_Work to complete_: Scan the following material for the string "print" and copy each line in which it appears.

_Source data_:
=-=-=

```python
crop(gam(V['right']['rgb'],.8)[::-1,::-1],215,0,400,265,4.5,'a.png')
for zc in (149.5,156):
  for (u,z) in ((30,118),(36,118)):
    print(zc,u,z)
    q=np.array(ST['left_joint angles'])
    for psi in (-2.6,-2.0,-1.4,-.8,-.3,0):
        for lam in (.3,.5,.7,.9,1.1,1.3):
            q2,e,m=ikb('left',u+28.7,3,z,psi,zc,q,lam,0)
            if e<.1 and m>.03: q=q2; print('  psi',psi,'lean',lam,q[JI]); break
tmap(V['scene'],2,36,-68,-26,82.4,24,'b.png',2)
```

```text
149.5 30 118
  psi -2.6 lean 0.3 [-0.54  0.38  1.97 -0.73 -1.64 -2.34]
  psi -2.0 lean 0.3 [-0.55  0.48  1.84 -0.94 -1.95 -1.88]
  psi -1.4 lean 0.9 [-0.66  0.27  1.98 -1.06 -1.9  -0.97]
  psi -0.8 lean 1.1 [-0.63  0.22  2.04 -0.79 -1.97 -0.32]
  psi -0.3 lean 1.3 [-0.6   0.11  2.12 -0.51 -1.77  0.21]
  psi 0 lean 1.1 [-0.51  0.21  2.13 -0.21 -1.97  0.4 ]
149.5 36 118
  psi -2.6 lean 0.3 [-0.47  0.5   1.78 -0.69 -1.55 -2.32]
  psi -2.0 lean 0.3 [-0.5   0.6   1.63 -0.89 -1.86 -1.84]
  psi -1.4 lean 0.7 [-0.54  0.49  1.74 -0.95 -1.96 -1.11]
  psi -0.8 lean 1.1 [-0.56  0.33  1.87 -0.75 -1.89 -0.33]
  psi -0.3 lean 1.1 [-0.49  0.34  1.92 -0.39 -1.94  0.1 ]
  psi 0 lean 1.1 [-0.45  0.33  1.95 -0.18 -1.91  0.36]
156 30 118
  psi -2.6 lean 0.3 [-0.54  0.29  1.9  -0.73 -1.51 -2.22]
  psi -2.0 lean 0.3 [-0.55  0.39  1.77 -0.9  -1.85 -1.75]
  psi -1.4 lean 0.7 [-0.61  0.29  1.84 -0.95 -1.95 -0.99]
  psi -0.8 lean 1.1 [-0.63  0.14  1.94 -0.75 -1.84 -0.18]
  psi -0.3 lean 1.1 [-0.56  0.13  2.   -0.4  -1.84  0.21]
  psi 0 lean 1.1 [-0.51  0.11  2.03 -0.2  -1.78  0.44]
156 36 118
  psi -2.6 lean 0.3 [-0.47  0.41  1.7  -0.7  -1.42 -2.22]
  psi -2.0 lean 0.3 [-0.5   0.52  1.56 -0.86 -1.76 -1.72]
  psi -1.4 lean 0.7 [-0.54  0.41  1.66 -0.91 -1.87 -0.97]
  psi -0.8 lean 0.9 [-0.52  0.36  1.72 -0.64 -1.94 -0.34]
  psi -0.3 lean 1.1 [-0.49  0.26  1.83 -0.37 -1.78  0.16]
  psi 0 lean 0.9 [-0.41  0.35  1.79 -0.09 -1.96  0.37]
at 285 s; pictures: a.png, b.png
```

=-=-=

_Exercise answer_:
    print(zc,u,z)
            if e<.1 and m>.03: q=q2; print('  psi',psi,'lean',lam,q[JI]); break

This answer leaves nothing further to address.